Ibarat saling bertegur-sapa, zaman dahulu, sesama orang Betawi beradu kemampun silat. Antar kampung, antar daerah, bertemu dimanapun mereka akan beradu silat. Bagaimana dengan sekarang?
"Saat ini tidak ada cinta budaya," kata M. Mohammad Sanusi, seorang tokoh silat berumur 84 tahun. Dalam acara Diskusi dan Pementasan SILATurahmi: Maen Pukulan Betawi Dulu, Maen Pukulan Betawi Kini pada Jumat (15/8) sore di Bentara Budaya Jakarta, pria yang akrab dipanggil Bang Uci ini berpendapat bahwa zaman sekarang budaya Betawi harus dinaikkan. Ia pun mengusulkan audiovisual sebagai solusi.

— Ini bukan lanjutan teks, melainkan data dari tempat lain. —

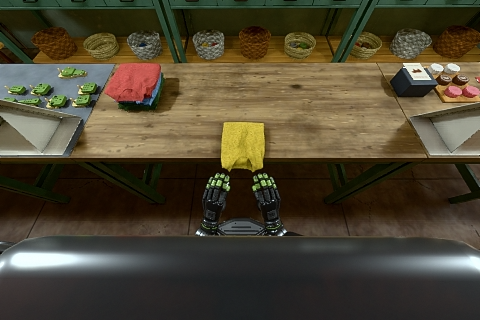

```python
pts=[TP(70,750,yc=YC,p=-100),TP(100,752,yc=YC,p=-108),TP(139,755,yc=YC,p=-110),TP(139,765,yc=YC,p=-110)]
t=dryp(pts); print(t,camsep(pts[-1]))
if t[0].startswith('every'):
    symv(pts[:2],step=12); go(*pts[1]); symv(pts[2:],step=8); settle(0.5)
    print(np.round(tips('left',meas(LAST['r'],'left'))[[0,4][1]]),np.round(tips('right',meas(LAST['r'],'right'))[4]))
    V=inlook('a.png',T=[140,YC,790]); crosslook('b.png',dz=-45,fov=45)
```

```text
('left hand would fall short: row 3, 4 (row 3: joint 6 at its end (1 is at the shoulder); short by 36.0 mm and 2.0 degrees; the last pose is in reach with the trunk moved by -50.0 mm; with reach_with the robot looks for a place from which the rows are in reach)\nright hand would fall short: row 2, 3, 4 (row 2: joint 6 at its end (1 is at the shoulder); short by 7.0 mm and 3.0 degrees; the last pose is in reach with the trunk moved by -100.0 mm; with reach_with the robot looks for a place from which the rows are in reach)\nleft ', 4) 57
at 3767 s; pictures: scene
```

"Kalau silat hanya dipentaskan di hari-hari besar saja, tidak akan membekas," katanya. Walaupun ada perguruan silat, tetap belum cukup karena hanya orang yang tergabung dalam perguruan tersebut yang mengerti benar akan pentingnya pelestarian silat di Indonesia. Bang Uci ingin seluruh masyarakat Indonesia terutama orang Betawi untuk melestarikannya bersama, bukan hanya anggota perguruan silat saja.
Menurut sejarawan Ali Anwar, audio visual penting karena mengajarkan audiens tanpa menggurui, dan bahan yang ditampilkan pun harus berdasarkan sebuah kajian. Misalnya, mempertontonkan film mengenai silat.
Ekstrakurikuler
Salah satu sekolah di Jakarta yang memberlakukan ekskul silat adalah SMP Negeri 1. Ekskul dinilai oleh Ali Anwar bagus sebagai upaya melestarikan budaya asal Betawi ini.

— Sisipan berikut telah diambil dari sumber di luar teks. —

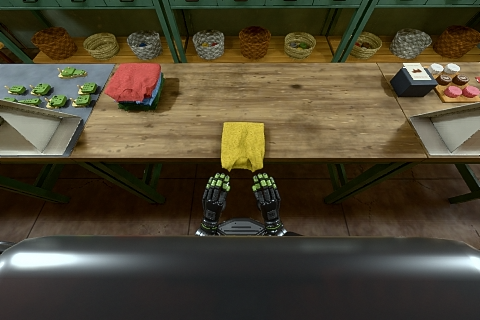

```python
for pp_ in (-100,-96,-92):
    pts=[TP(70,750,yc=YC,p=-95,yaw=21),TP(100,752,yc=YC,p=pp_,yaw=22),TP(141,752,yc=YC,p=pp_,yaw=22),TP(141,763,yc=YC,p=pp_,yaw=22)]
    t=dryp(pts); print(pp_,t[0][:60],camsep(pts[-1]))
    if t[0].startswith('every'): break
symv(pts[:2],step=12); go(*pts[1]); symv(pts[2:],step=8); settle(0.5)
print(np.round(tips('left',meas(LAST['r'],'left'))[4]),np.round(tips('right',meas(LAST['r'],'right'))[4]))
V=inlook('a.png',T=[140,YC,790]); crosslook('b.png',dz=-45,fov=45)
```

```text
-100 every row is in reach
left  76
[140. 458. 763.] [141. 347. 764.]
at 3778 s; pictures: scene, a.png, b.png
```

"Tinggal bagaimana nantinya ekskul ini membuat anak-anak happy. Tentu harus ditanamkan nilai-nilai pentingnya silat," katanya. Dalam hal ini, penting bagi para pengajar untuk menekankan bahwa silat dipelajari bukan untuk memanfaatkannya dalam berkelahi.

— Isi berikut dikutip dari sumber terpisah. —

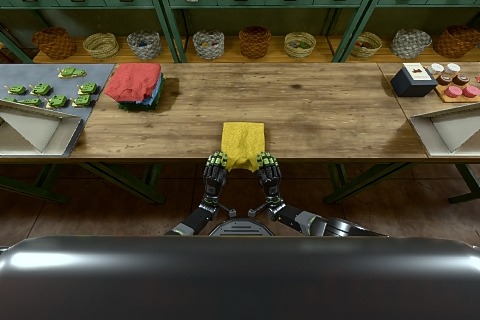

Bang Zen Hae, selaku moderator dalam acara ini, menambahkan mengenai silat dijadikan ekskul, "Secara tingkat kota, belum ada kebijakan begitu selain pramuka. Jadi, tergantung pada perguruan silat apa bisa mendekatkan diri ke sekolah."
Penelitian
Karena berkaitan dengan sejarah, perlu dilakukan himpunan data, bisa dari data tertulis maupun lisan. Namun, data tertulis mengenai silat tidak banyak. "Kalau bisa perguruan-perguruan silat saat ini membuat catatan masing-masing mengenai silat dari 10 tahun yang lalu sampai sekarang," kata Ali Anwar. "Bayangkan jika ada 80 perguruan silat di Jakarta membuat catatan sebanyak lima halaman per perguruan. Jika digabungkan semua, sudah ada 400 halaman."
Dan 400 halaman ini pun cukup sebagai data untuk penelitian-penelitian mengenai silat berikutnya yang akan dilakukan. Di zaman modern ini, teknologi seharusnya berperan dalam pelestarian budaya. "Wawancara dengan tokoh atau ahli silat itu harus. Dan data ini bisa digunakan untuk audiovisual."